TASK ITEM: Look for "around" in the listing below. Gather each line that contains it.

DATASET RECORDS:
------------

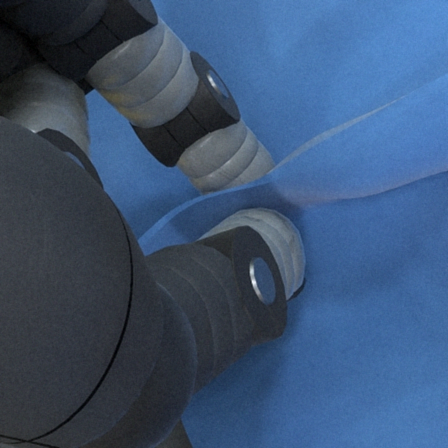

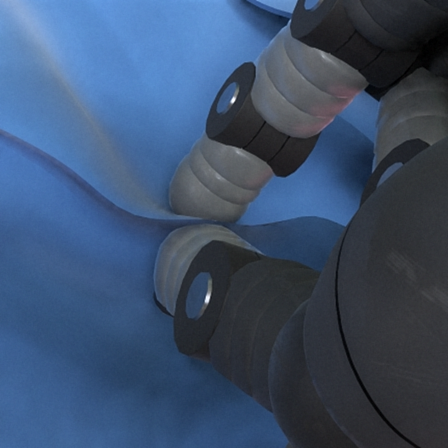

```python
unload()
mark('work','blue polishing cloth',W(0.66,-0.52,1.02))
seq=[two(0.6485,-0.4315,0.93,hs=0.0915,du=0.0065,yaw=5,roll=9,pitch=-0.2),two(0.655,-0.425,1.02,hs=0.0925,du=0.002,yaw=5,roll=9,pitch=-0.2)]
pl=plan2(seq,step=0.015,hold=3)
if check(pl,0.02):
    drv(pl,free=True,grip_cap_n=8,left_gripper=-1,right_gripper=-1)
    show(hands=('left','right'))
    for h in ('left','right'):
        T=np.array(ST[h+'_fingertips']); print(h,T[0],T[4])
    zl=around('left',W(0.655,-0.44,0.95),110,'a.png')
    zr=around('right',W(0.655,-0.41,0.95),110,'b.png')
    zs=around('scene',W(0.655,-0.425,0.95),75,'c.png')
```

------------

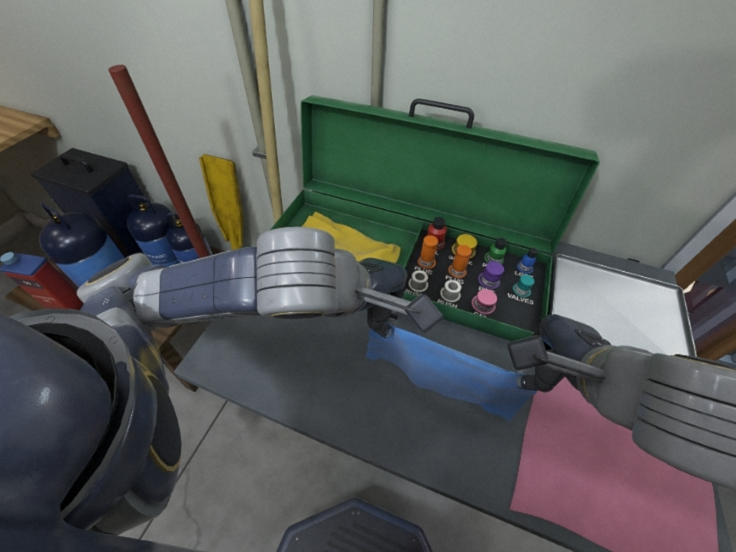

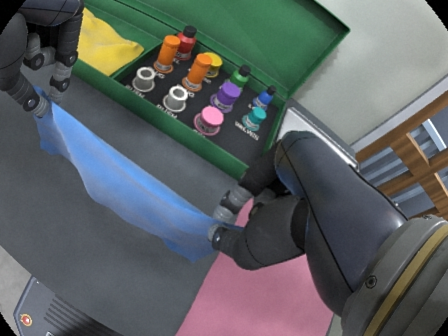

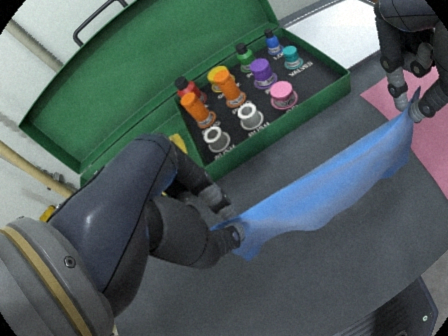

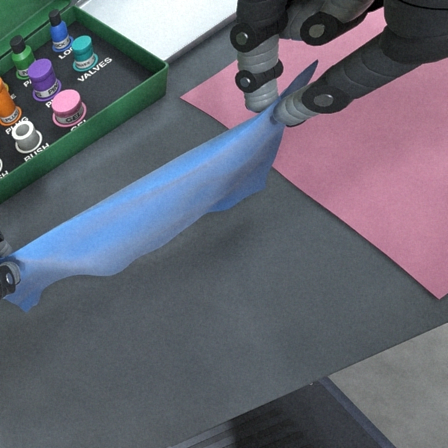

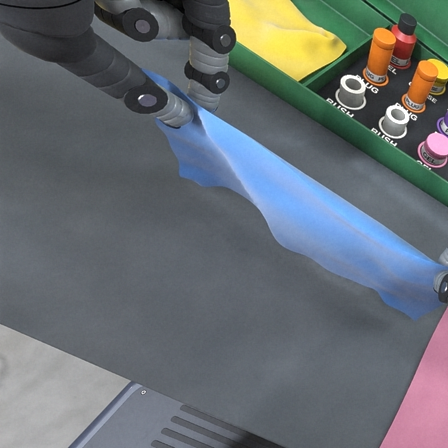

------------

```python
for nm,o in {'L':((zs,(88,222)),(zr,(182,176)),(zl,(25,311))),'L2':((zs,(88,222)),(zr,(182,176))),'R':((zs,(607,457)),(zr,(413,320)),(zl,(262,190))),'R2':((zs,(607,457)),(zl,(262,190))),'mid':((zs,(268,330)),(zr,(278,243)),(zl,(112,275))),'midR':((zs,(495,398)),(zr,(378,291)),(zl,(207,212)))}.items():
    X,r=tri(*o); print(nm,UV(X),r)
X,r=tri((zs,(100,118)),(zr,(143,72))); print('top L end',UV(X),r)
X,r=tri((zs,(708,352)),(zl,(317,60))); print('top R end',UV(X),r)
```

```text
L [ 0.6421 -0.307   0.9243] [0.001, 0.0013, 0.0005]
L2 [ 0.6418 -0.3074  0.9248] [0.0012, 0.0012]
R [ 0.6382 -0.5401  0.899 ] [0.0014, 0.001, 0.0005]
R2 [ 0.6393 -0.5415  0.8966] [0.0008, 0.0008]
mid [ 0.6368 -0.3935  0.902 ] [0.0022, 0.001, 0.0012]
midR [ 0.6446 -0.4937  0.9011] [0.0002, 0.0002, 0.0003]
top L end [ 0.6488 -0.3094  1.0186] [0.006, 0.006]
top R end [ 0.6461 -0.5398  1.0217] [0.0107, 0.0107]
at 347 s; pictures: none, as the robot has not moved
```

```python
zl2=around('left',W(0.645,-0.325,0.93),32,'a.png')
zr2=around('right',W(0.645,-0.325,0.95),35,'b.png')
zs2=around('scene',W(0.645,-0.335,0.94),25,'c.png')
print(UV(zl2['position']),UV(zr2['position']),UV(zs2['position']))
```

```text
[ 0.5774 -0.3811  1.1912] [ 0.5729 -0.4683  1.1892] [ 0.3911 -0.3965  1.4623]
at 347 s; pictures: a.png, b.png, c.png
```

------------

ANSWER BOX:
    zl=around('left',W(0.655,-0.44,0.95),110,'a.png')
    zr=around('right',W(0.655,-0.41,0.95),110,'b.png')
    zs=around('scene',W(0.655,-0.425,0.95),75,'c.png')
zl2=around('left',W(0.645,-0.325,0.93),32,'a.png')
zr2=around('right',W(0.645,-0.325,0.95),35,'b.png')
zs2=around('scene',W(0.645,-0.335,0.94),25,'c.png')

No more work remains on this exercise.